These 250,000 NSW workers secured better long service leave. Their bosses had a win too

1 hour ago 3

Max Maddison

The state government has secured a last-minute deal with the community services sector to reduce a portable long service leave levy by 25 per cent in the first year after warnings the financial burden could lead to service closures and additional costs for taxpayers.

The industry, which counts 250,000 workers, has been in negotiations with Industrial Relations Minister Sophie Cotsis since the NSW government legislated the portable long service leave scheme in June 2024. But the agreement was struck less than a week before the first payments were due and a day after the Herald asked questions about industry warnings the full 1.7 per cent levy would “place untenable pressure” on providers.
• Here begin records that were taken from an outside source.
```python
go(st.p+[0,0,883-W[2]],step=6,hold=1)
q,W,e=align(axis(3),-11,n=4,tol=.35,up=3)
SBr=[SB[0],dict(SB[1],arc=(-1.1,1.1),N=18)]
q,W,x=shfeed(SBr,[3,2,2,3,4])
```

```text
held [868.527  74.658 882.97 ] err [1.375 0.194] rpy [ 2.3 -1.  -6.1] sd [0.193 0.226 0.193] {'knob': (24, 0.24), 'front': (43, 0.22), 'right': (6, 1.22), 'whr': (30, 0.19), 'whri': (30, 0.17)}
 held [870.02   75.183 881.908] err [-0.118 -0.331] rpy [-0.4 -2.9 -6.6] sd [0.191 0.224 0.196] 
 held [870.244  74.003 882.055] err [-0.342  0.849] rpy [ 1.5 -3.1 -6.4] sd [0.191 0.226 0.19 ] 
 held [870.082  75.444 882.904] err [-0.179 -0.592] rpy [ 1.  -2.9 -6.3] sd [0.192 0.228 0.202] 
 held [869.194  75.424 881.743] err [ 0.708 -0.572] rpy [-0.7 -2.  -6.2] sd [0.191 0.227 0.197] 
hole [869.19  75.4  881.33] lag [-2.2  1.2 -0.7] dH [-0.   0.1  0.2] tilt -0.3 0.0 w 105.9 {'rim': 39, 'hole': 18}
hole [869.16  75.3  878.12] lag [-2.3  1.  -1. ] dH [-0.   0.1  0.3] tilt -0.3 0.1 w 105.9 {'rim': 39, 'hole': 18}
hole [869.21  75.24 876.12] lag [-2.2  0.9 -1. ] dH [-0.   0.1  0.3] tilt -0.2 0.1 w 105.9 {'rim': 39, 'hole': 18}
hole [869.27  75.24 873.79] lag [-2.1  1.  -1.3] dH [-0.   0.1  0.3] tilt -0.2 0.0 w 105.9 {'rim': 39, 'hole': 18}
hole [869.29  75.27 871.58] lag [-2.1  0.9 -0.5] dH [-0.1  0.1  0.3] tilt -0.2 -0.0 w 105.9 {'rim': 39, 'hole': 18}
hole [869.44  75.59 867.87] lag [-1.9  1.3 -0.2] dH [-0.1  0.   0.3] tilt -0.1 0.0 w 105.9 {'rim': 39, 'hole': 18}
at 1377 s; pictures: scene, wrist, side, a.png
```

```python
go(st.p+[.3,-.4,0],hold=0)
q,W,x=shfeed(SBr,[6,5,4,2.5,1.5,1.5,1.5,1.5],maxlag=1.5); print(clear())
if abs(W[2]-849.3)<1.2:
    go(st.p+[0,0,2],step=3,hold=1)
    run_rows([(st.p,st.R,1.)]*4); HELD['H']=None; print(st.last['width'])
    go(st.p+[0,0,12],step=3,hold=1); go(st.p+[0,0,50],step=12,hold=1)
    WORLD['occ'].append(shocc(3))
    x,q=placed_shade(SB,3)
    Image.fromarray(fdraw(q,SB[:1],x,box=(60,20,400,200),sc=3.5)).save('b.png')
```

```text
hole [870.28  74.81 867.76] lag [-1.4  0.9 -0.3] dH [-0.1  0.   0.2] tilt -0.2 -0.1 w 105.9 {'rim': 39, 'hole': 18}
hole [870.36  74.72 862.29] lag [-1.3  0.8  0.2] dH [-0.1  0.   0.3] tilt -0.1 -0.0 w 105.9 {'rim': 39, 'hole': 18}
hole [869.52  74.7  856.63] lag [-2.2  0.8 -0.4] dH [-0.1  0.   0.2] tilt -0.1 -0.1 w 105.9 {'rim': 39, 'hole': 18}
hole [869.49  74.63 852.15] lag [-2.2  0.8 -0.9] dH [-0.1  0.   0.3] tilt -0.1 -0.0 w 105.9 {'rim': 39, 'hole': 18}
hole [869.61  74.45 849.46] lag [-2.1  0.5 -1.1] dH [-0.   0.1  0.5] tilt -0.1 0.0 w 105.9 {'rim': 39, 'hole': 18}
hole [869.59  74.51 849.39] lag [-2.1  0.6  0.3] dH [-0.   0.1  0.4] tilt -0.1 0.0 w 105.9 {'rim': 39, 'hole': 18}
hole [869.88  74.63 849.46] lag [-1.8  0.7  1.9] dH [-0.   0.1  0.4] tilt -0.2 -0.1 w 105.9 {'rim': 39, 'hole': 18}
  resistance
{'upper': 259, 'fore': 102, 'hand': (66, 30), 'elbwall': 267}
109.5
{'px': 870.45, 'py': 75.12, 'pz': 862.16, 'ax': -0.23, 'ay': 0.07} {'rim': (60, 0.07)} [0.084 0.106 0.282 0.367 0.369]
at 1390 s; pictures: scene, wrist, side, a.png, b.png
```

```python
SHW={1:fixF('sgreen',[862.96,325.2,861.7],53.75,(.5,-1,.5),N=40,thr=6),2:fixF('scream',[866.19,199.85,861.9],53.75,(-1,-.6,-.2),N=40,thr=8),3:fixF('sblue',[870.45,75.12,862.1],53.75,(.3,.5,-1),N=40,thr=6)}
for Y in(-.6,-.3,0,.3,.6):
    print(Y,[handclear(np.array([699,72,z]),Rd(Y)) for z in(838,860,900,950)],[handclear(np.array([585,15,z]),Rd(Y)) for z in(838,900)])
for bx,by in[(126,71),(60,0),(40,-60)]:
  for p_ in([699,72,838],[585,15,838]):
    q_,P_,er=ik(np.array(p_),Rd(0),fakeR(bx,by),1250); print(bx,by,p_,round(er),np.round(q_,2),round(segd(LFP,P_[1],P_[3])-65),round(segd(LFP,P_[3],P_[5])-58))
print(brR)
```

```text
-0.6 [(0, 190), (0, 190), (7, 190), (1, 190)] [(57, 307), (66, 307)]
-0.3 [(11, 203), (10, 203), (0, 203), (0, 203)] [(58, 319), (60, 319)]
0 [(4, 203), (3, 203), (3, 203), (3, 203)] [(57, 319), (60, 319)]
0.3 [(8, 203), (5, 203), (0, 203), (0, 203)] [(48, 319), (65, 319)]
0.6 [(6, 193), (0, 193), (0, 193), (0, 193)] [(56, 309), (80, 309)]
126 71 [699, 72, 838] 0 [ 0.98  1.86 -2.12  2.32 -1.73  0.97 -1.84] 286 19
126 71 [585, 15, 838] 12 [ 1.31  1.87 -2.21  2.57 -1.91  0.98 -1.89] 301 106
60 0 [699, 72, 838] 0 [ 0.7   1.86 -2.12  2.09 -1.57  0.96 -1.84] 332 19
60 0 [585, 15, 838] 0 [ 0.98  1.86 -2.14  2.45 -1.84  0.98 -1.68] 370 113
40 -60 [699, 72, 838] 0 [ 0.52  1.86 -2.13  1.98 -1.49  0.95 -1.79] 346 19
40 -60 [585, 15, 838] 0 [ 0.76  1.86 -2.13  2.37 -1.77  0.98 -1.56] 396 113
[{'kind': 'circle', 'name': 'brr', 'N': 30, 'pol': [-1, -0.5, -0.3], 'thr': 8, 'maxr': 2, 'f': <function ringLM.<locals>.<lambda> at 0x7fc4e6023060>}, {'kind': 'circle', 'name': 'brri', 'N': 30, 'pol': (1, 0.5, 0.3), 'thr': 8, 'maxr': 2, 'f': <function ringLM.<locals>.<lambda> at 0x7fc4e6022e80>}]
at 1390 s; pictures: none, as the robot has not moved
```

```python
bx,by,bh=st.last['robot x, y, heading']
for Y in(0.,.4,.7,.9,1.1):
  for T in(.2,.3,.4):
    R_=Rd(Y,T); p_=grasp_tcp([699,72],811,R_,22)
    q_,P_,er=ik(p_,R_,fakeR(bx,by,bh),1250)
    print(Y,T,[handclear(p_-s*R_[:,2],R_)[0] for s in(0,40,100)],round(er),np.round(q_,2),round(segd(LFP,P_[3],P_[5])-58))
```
Interaction Disability Services chief executive Brett Thompson has warned the NSW government’s plans to implement a 1.7 per cent portable service leave annually could diminish service quality and force businesses to close.Steven Siewert

The reforms, designed to manage burnout and keep essential workers in the sector, are modelled on a scheme that has been in effect in the building and construction industry since 1975. The sector spans aged care, disability support, youth work, mental health and homelessness, focusing on the state’s vulnerable and disadvantaged.

Under the changes, community service workers can now accrue 6.1 weeks of long service leave after a seven-year tenure in the industry rather than 8.7 weeks after 10 years at a single company.

National Disability Services NSW state manager Lowri Williams welcomed the temporary reduction in the levy, saying the measure was a practical response to the real financial pressures facing organisations in the sector.

On Tuesday, before the deal, she said survey data showed nearly three-quarters of disability service providers were operating at a loss or just breaking even, and the full levy “places untenable pressure” and “risks service withdrawals and closures across NSW” unless a transitional approach was implemented.

NSW Council of Social Services had previously estimated the total additional cost of the levy to the sector at $84 million per year.

Industrial Relations Minister Sophie Cotsis said the state government had listened to the community services sector and understood the financial pressures they were under.

“We’ve listened to the workers in this sector, including the women who make up 75 per cent of this workforce and have been calling for this reform to help minimise burnout and fatigue,” she said.

“This approach also tackles recruitment and retention issues by incentivising workers to stay in the industry with the confidence that their long service entitlements move with them from job to job.”

Industrial Relations Minister Sophie Cotsis has been negotiating with the community services sector over the planned levy.AAPIMAGE

The decision landed as federal Health Minister Mark Butler announced sweeping reforms to the National Disability Insurance Scheme (NDIS). Under the proposal, 160,000 participants will be taken off by the NDIS by 2030, with the yearly growth rate reduced to 2 per cent until the end of the decade.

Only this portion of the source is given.